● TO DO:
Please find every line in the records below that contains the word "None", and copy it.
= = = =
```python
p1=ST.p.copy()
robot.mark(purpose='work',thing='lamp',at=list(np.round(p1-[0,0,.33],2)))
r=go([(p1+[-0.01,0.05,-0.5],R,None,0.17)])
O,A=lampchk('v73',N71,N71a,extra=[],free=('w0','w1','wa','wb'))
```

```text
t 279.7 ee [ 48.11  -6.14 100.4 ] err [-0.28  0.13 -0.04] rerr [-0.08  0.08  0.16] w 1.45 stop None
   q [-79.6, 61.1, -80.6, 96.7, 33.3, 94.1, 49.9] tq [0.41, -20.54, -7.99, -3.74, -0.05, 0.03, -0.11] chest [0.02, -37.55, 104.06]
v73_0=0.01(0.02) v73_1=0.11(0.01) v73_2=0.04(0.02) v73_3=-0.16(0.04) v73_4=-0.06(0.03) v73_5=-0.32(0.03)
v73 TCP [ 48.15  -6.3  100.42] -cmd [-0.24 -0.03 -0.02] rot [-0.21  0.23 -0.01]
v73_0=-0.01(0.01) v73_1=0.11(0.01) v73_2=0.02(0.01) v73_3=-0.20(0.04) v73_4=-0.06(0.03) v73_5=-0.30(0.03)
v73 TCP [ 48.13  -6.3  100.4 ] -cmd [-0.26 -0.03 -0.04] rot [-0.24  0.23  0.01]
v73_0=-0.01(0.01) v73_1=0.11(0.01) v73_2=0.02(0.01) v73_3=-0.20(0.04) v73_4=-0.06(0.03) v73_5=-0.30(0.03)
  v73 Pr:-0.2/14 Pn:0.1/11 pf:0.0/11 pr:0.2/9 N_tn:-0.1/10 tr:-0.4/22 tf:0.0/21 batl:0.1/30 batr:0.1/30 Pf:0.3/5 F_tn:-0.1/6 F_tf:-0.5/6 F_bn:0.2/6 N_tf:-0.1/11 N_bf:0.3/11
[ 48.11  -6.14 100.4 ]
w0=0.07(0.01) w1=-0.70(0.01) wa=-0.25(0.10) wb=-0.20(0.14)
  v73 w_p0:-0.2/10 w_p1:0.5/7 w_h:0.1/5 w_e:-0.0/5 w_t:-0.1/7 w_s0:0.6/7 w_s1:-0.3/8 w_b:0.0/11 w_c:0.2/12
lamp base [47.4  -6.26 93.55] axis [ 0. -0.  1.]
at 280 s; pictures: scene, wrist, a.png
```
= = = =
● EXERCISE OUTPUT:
r=go([(p1+[-0.01,0.05,-0.5],R,None,0.17)])
t 279.7 ee [ 48.11  -6.14 100.4 ] err [-0.28  0.13 -0.04] rerr [-0.08  0.08  0.16] w 1.45 stop None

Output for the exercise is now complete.